Turning one event into a broader wellbeing plan
An example know your numbers event can work well as a standalone activity, but it is often more effective when placed within a wider wellbeing calendar. Screening creates awareness. The next step is giving employees practical ways to respond to what they have learned.
That could mean following the event with sessions on nutrition, stress, sleep, movement or resilience. It could mean adding office yoga, massage or workplace webinars later in the quarter. The point is not to overwhelm employees with options. It is to create a simple path from insight to action.
This is where a joined-up provider approach can help. If screening is only one part of the service, employers can build around it without sourcing multiple separate suppliers. For organisations that want a low-admin route to year-round wellbeing activity, that makes planning much easier.
Relaxa’s workplace model is built around that kind of simplicity: scalable screening, practical on-site delivery and broader wellbeing support that can be deployed across UK workplaces without creating heavy internal coordination.
Example know your numbers event outcomes to measure
From an employer perspective, the event should produce more than good intentions. Useful outputs include participation levels, site-by-site engagement and, where appropriate, anonymised usage data. These indicators help wellbeing leads understand whether the event reached the intended audience and whether similar activity should be repeated.
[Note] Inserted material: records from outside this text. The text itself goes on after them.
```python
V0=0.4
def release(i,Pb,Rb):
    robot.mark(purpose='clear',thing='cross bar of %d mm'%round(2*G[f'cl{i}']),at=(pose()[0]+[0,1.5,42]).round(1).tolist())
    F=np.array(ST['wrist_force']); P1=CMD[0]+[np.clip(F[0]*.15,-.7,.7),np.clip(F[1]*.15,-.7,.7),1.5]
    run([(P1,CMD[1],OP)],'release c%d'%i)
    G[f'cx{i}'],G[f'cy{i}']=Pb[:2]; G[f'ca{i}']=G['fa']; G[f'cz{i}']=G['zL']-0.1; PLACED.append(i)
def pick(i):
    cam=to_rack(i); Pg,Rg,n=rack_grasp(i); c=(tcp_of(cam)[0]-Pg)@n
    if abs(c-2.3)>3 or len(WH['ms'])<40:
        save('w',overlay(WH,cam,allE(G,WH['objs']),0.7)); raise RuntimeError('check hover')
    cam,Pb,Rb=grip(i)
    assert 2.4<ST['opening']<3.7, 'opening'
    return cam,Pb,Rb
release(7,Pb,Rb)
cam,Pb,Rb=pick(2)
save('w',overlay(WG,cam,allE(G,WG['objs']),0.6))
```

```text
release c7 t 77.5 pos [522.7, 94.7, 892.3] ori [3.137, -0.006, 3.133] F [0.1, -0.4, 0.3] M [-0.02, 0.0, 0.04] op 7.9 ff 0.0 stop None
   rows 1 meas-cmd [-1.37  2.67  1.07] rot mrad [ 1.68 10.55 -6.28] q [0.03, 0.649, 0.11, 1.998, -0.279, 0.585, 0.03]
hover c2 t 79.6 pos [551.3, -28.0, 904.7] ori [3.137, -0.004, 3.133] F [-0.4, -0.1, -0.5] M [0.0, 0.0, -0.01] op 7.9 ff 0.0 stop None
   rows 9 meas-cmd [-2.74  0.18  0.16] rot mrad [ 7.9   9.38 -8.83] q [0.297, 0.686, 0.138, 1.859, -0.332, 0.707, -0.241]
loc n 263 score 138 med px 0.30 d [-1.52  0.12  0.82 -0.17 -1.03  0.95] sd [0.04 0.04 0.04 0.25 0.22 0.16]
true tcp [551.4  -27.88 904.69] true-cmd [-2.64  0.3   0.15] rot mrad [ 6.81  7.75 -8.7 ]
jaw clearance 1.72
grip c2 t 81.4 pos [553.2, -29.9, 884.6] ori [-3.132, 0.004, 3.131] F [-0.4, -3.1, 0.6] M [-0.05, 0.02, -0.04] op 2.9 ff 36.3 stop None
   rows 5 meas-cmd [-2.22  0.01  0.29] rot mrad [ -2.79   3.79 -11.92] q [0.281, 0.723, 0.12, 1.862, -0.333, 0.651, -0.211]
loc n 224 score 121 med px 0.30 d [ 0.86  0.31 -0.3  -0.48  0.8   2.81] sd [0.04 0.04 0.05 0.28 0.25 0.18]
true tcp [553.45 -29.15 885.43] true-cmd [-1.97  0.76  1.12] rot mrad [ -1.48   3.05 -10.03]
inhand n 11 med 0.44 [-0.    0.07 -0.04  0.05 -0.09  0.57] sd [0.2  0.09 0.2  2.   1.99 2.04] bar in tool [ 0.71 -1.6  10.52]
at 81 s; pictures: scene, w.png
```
The strongest outcome, though, is often the simplest one: making health checks available in a format employees will actually use. That is what turns a know your numbers event from a well-meaning idea into a practical workplace intervention.
If you keep the format straightforward, minimise barriers to participation and plan the on-site details properly, the event does exactly what it should. It gives employees an easy prompt to pay attention to their health, and it gives employers a credible, measurable way to support preventative wellbeing at work.